RV Rentals: How to Rent an RV

December 31, 2019

More and more people are using RVs to travel in comfort, affordably. If you’re not ready to buy an RV or just want to try one out first, consider renting your recreational vehicle. There’s no better time than now to rent an RV and see the country, whether you’re traveling with your family, as a couple or in your retirement years.

RV Rentals

How Do You Rent an RV?

After investigating what you can expect from top RV manufacturers, follow the steps below to rent an RV.

Be sure you qualify to rent an RV. While every state sets different laws regarding minimum requirements, there are a few standard qualifications you’ll need to meet:

  • You have to be old enough to rent an RV. This is at least 21 years old, with some states requiring a minimum age of 25.
  • You need a current driver’s license, but no states require a CDL or special permit to drive an RV.
  • You must have full-coverage RV insurance.

Find an RV rental company. You can rent an RV from a local car dealership, fleet rental company or internet-based broker. Check the company’s customer ratings and rental insurance requirements to help make your decision.

Read the rental contract. When you choose a rental RV, be sure to read the fine print before signing the contract. Is there a set fee or minimum rental time? What about the disputes process if something goes wrong?

Sign an agreement. After you complete an application (including copies of your insurance and driver’s license), you’ll have to wait to hear back from the RV rental company. Once you’re approved, sign the contract, pay for the rental and then pick it up on the agreed-upon date.

What Type of RV Should You Rent?

A recreational vehicle is any type of trailer or automobile with a living space. RVs are usually classified by size:

  • Class A RVs are the largest.
  • Class B typically refers to campervans, which are the smallest option.
  • Class C is somewhere in between the two.

You can rent all types of RVs, including driveable models like motor homes and towable RVs like travel trailers, camper trailers, pop-up campers and fifth-wheel trailers.

If you don’t have a towing vehicle or just prefer to drive your RV rather than towing it and setting it up at each destination, you’ll want a motor home or campervan.

  • A motor home is a driveable RV with the most available living space. Class A motor homes typically have a long wheelbase and include a kitchen, bathroom, beds and seating. These RVs can be up to 45 feet in length. Class C motor homes are smaller and as short as 25 feet.
  • A campervan is the size of a van and quite a bit smaller than a motor home. Campervans are Class B RVs and may or may not have a bathroom or kitchen. These RVs are convenient and easy to park and drive. However, their small size is also a downfall if you want to travel for an extended time.
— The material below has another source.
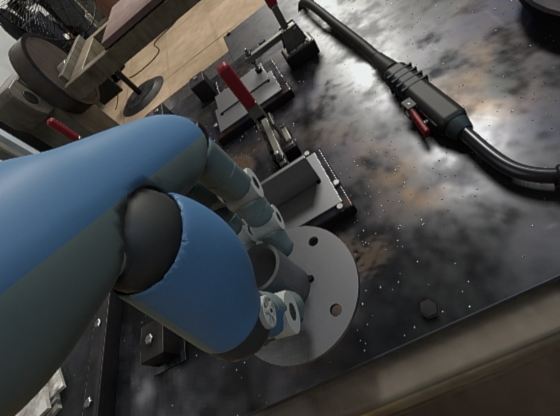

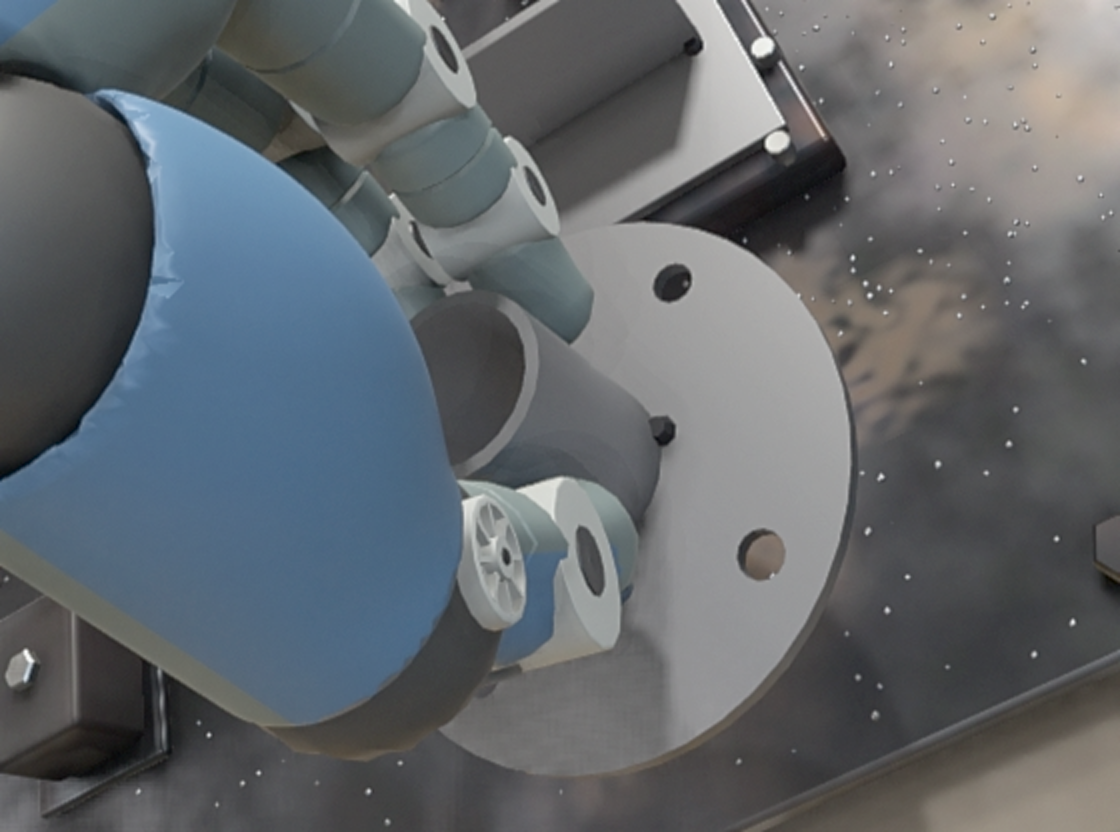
Trailers, sometimes called caravans, require towing. RV trailers are usually more affordable to rent than motor homes but offer far less convenient living conditions. Users set up the trailer at each campsite, which can require quite a bit of physical labor.

  • Pop-up campers are small, towable campers that have to be set up on-site.
  • Fifth-wheel and travel trailers are both larger, but fifth-wheel trailers stay closer to your towing vehicle so that they overlap with the bed of the truck.

How Much Does It Cost to Rent an RV?

RV rental companies typically charge per night, but you can also find weekly or monthly rates. The average cost to rent an RV is between $150 and $200 per night, although this could be quite a bit more or less depending on the type of RV you choose. The chart below illustrates the average rental prices for various types of RVs.

Type of RV Nightly Rental Average
Class A motor home $200 to $400
Class B campervan $150 – $275
Class C RV $150 – $300
Fifth-wheel trailer $100 – $200
Travel trailer $75 – $175
Pop-up camper $70 – $125

Keep in mind these prices fluctuate based on location, season and availability. If you’re looking to save money, older RV models are generally more affordable than newer models.

Additional RV Rental Costs

Before you rent an RV, consider additional costs involved with this method of travel.

  • Deposits: Many RV rental companies charge a deposit, which they refund if you return it in good condition. Be sure to read the fine print on the deposit notice to determine if you need to fill the gas tank before returning the RV.
  • Extra-mileage fees: In addition to your nightly rate, some renters also charge a fee if you exceed a specified number of hours per day or if you use the generator more than a standard daily amount.
  • Fuel cost: Most RVs get 7 to 20 miles per gallon. Be sure to budget for the appropriate fuel since diesel is more expensive than gasoline.
  • RV-park fees: Campgrounds and RV parks usually charge at least $30 per night, but you can sometimes find free places to park if you plan ahead. Unfortunately, free parking often does not include a water hookup. This is sometimes called boondocking or dry camping.

Conclusion

Renting an RV is a fairly straightforward process once you know the type of vehicle you want. Be sure to find a reputable broker and budget appropriately so you can enjoy your time on the open road.